Arbitrato - Corte di Cassazione Civile: il potere di nomina degli arbitri in ambito societario deve essere devoluto ad un soggetto terzo alla società a pena di nullità della clausola stessa
Arbitrato - Corte di Cassazione Civile: il potere di nomina degli arbitri in ambito societario deve essere devoluto ad un soggetto terzo alla società a pena di nullità della clausola stessa

La Corte di Cassazione ha stabilito che è illegittima e quindi nulla la clausola compromissoria in ambito societario che non indichi espressamente che il potere di nomina di tutti gli arbitri sia deferito ad un soggetto terzo rispetto alla società, imponendo alle società che non si fossero ancora aggiornate alla normativa di rinnovare tale clausola a pena di nullità della stessa.

La sentenza si segnala per il “revirement” relativo al sistema del doppio binario in riferimento alle società costituite prima della normativa stabilita all’articolo 34 del Decreto Legislativo n.5 del 2003, relativo alle clausole compromissorie in ambito societario (“Articolo”).

La vicenda

La controversia sottesa alla pronuncia in esame vede come parte attrice una società che richiede, in qualità di usufruttuario, la quota di un socio di un’altra società di persone mediante decreto ingiuntivo emesso dal Tribunale di Milano, e, in qualità di convenuta, la società di persone di cui tale socio fa parte.

La convenuta ha basato la sua difesa sull’indeferibilità della lite al Tribunale ordinario, in quanto non è intaccato il rapporto fra la società e il socio proprietario della quota, risultando così improponibile il decreto ingiuntivo, essendo disciplinati i rapporti fra questi ultimi da una clausola compromissoria contenuta nello statuto.

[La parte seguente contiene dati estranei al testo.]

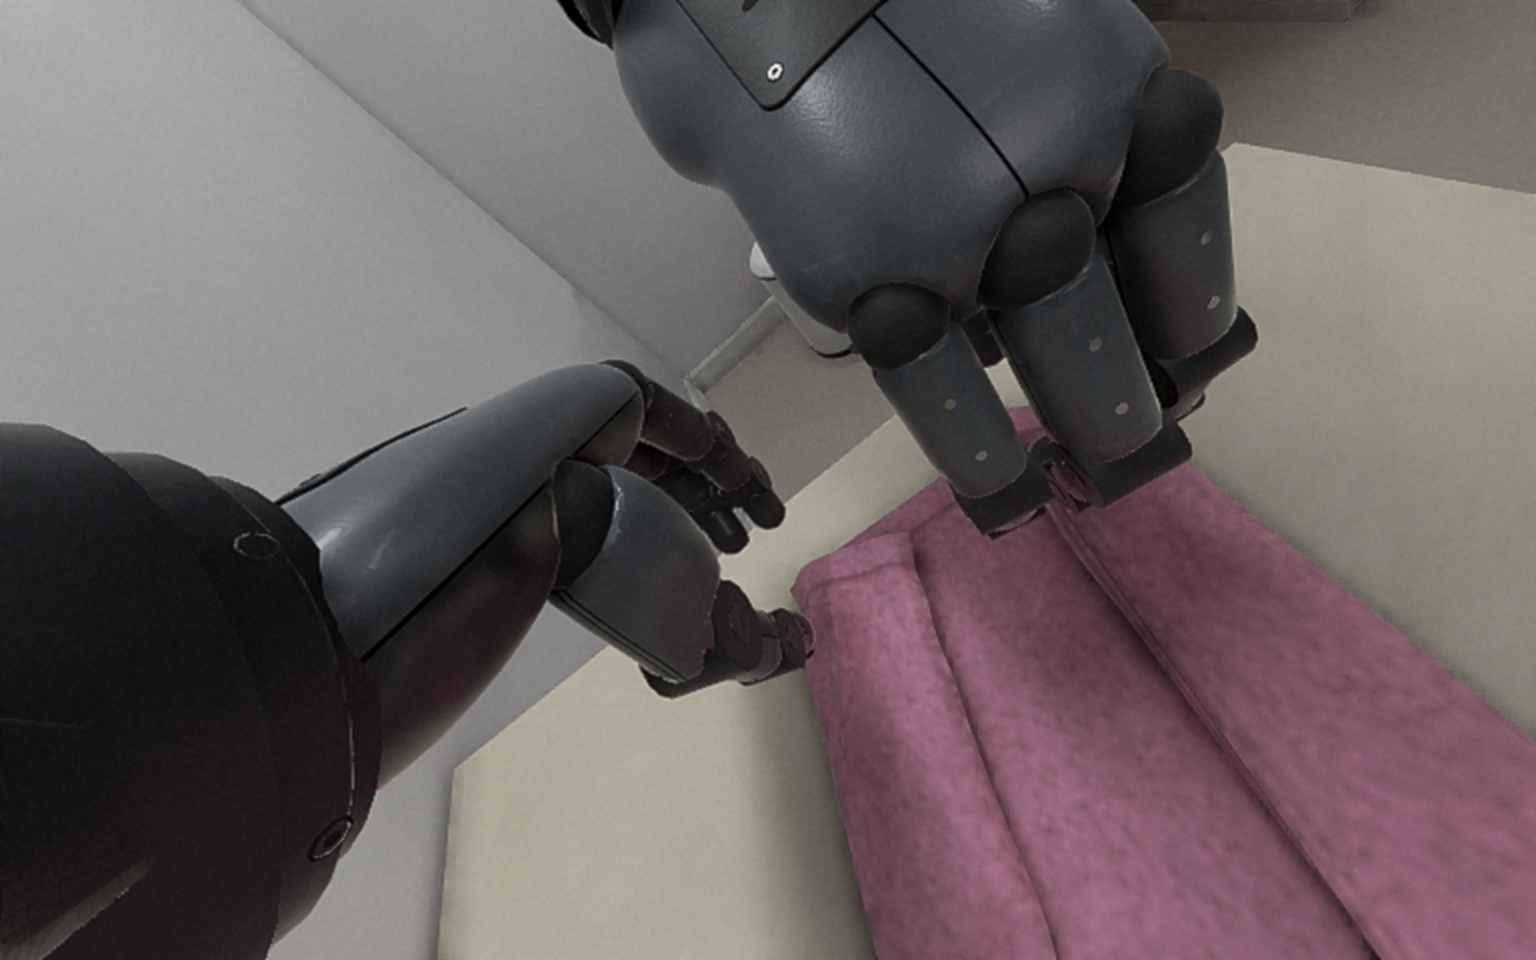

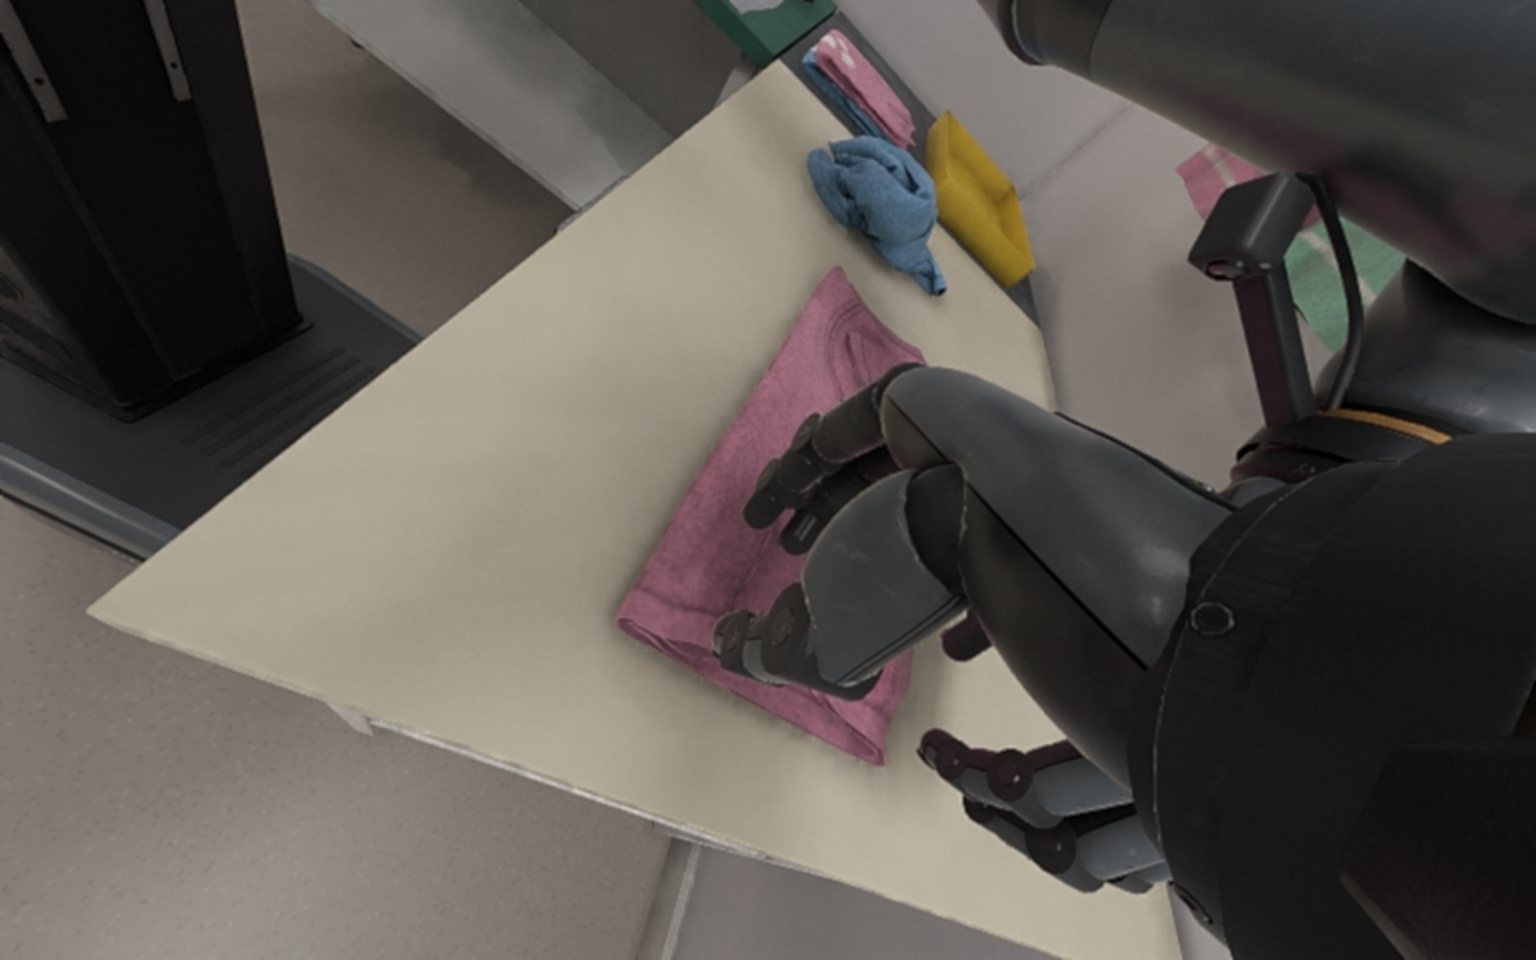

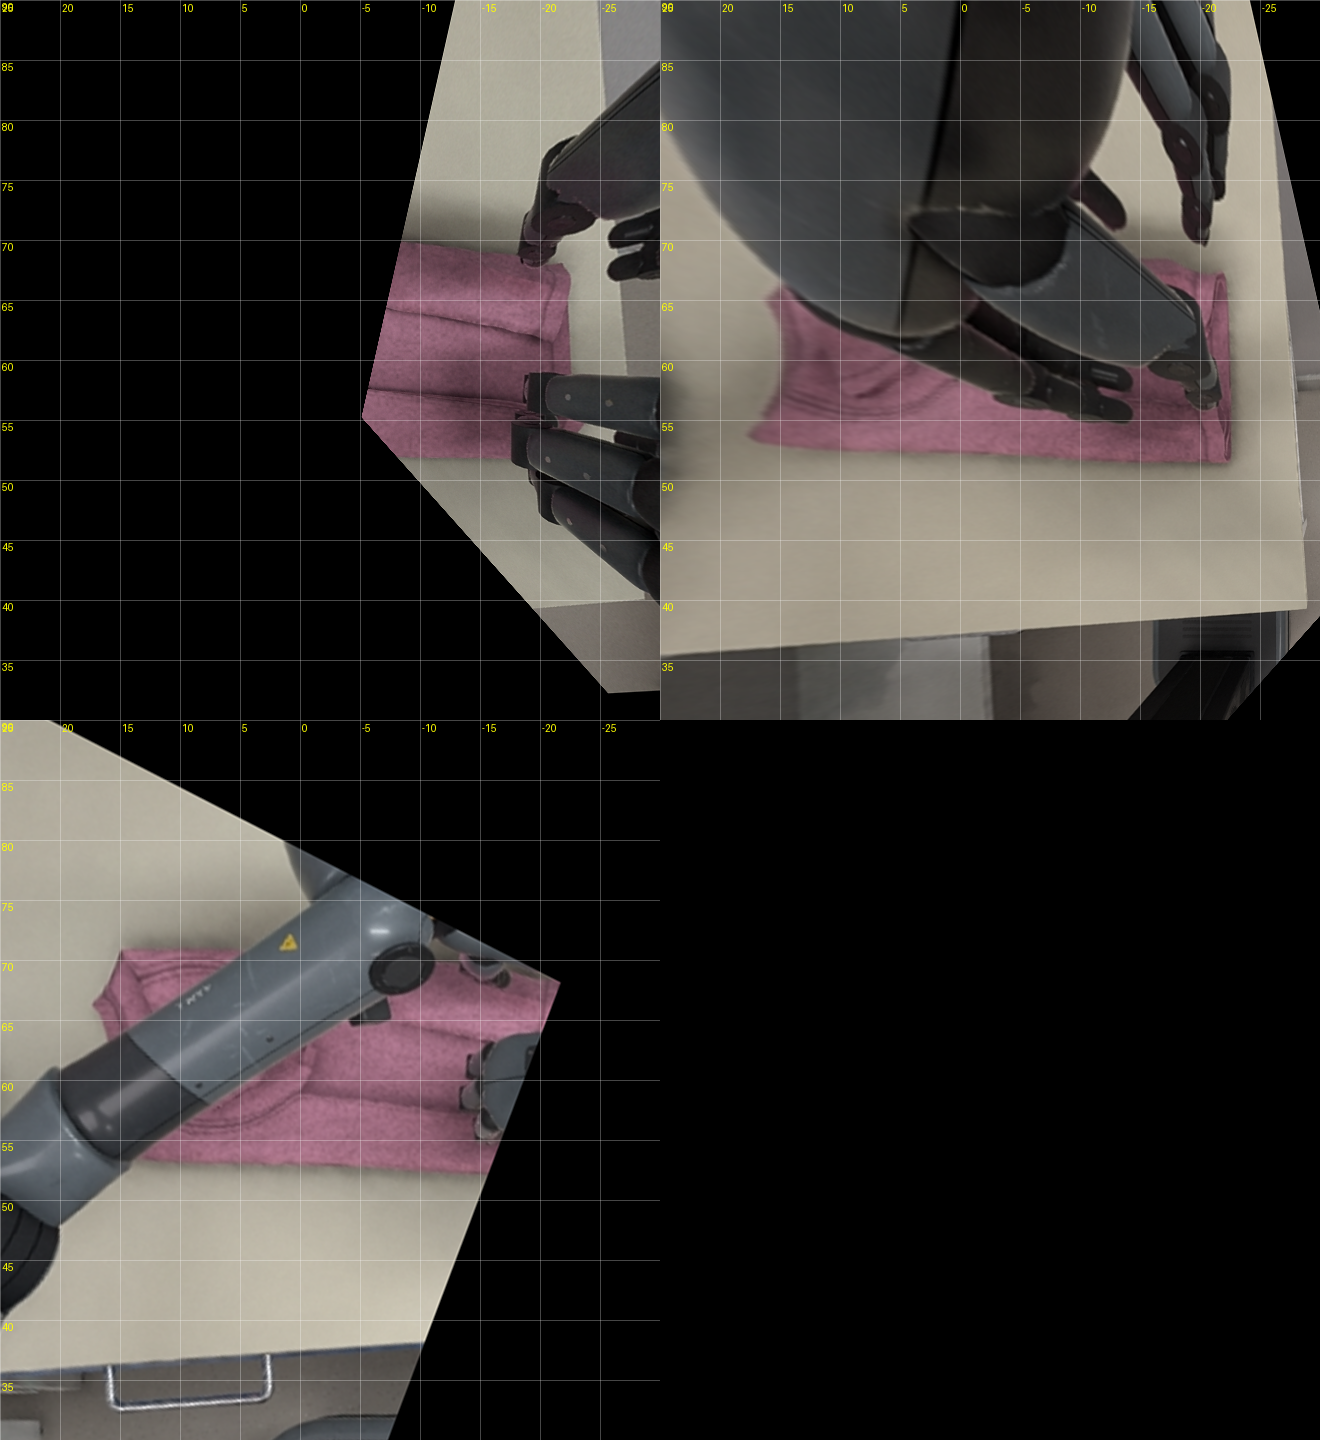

Il Tribunale di Milano dichiarava la propria incompetenza rilevando che: “indipendentemente dalla validità della costituzione di usufrutto avente ad oggetto la quota di un socio di una società di persone e posta in essere senza il consenso degli altri soci la controversia ricade nell’ambito di operatività della clausola compromissoria”, in quanto “la domanda trova fondamento in un diritto derivante dal rapporto tra la società ed il socio non assumendo alcun rilievo la circostanza che esso sia stato fatto valere da un soggetto che lo ha acquistato con una separata convenzione poiché quest’ultima non altera la natura del rapporto” quindi, “l’usufruttuario facendo valere un diritto del socio verso la società resta assoggettato alle regole dettate dal contratto sociale ivi compresa la clausola compromissoria” .

L’attore, avverso tale sentenza promuoveva un regolamento di competenza per due motivi.

In primo luogo per aver omesso di rilevare d’ufficio la nullità della clausola compromissoria, in contrasto con la normativa stabilita dall’Articolo.

Secondariamente sostenendo che l’usufrutto sulle quote di una società di persone non comporta la qualità di socio da parte dell’usufruttuario e quindi l’assoggettamento all’arbitrato previsto in statuto dalla società.

La decisione

La Suprema Corte ha ritenuto che il primo motivo di ricorso fosse valido, statuendo che il Tribunale di Milano avrebbe dovuto ravvisare la nullità della clausola compromissoria.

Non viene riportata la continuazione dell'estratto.